Fox—the network that built its political identity on the language of local control, heartland values, and suspicion of concentrated government power—has swallowed Roku for $22 billion, creating the third-largest viewing bloc in American television, the Journal reports. More than a hundred million households worldwide now stream through a device whose corporate parent sits in a Manhattan tower, answerable to a single family. Even as one Murdoch son is busy buying prestige magazines, the other has just bought the hardware that delivers the masses their news, their sports, their entertainment. This is what your movement now means by free markets.

The deal has a cold commercial logic. Fox owns the live sports and the opinion programming people still watch; Roku owns the operating system on the screen. Both face the same existential threat—Amazon and Apple are becoming the gatekeepers of everything, and a combined Fox-Roku has marginally more leverage against the behemoths—the same dynamic that drove the consolidation of HBO Max and Paramount+ earlier this year. If you think of media purely as a commodity to be bundled and sold, a set of cash flows to be optimized, this is a defensible move. Anthony Wood gets a board seat, Lachlan Murdoch gets a distribution pipe, and the shareholder class gets a consolidation premium.

But that is precisely the problem. The conservative tradition was supposed to be suspicious of bigness. Louis Brandeis, no conservative, called concentrated economic power a curse—and the insight belongs to no party. The distributists—Belloc and Chesterton—argued that concentrated ownership, whether in the state or in a boardroom, was the same disease wearing different coats. Subsidiarity, the principle that decisions belong at the lowest competent level, was meant to keep power from accumulating in distant hands that would never bear the consequences of their own choices. The family, the town, the small proprietor, the newspaper that knew its readers by name—these were the mediating institutions that stood between the individual and the mass, and conservatism’s historic mission was to defend them.

What does it say, then, that the foremost purveyors of that rhetoric have spent three decades consolidating the very thing they claimed to oppose? The local television station, once the jewel of civic life in a hundred communities, was absorbed into a national chain. The newspaper that covered the school board and the county fair was bought by a hedge fund, stripped for parts, and left to die. And now the screen through which every remaining fragment of public life is filtered—the Roku on the kitchen counter, the Fox app on the home screen—belongs to a single corporation whose chairman will never set foot in Friendship, Wisconsin, or any of the thousand other towns whose attention he has just purchased in a single morning. The device is not just a commodity; it is the commons of the twenty-first century, the place where we encounter our neighbors, our arguments, our weather, our shared stories. And it has been enclosed.
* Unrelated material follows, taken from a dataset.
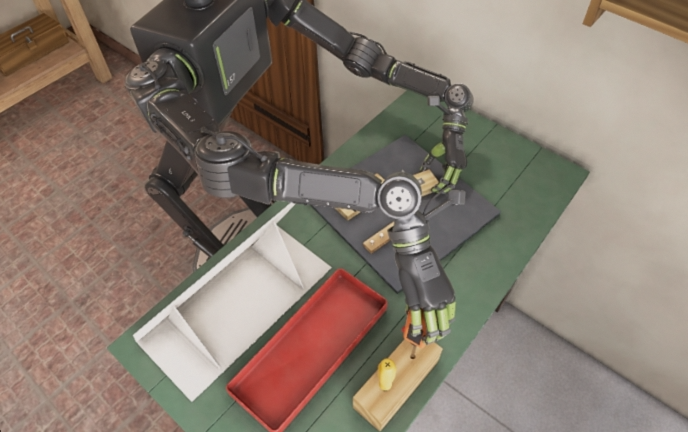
I have watched this consolidation happen from a county that lost its own robust local press decades ago. The Adams-Friendship Times-Reporter still exists, but it is a shadow of the institution that once covered the school board, the county fair, the farm co-op, and the legion hall with independent vigor. What fills the gap, for most of my neighbors, is a stream of content curated by an algorithm owned by a conglomerate that answers to no one in this county. That is not a failure of technology; it is a choice about ownership. And the Fox-Roku deal is simply the latest and largest affirmation of that choice.

Irony of ironies: the Murdoch family once understood the value of the particular. You can still find old-timers who remember when a Murdoch paper, before it became a global brand, was a noisy, vivid, irreverent local rag that covered the docks and the pubs and the police court with a kind of rough affection. That instinct was genuine, and it was built on proximity. But proximity does not scale, and scale is what the market rewards. So the logic of the deal was baked into the system decades ago, and no number of “heartland” editorials could halt it. What you subsidize, you get more of; what you reward, you get. We have rewarded bigness, and we have gotten a country in which more than a hundred million living rooms worldwide answer to a single remote.

The constructive answer, as it always was, begins with ownership. Not the state. Not the conglomerate. The cooperative. The credit union. The mutual. The same principle that electrified rural America through member-owned co-ops—a model I know intimately, because the Adams-Columbia Electric Cooperative, headquartered right here in Friendship, is one of the largest rural electric co-ops in the state—can underwrite local journalism, local broadband, and local content platforms. One member, one vote. Surplus returned to the members, not extracted for shareholders. Decisions made by a board that lives in the same county as the people it serves. That is not a fantasy; it is the Rochdale Principles, tested for nearly two centuries, and it works wherever human beings are willing to govern their own affairs.

A streaming platform run as a cooperative would be smaller than Roku. It would have fewer shows, a lower stock price—zero—and less political influence in Washington. But it would be owned by the people who use it. It would answer to them, not to a family in Manhattan. That is the conservative answer to consolidation—not to capture the big thing and run it better, but to disperse the power so the big thing cannot exist. Conserve the small. Build the local. Own what you use. Anything else is just branding. Brandeis is dead, but the curse he named is not—and it arrives in a Fox-branded box that asks for nothing but a wi-fi password. The screen on your wall is not just a screen anymore. It is a remote in someone else’s hand, and you are what is being changed.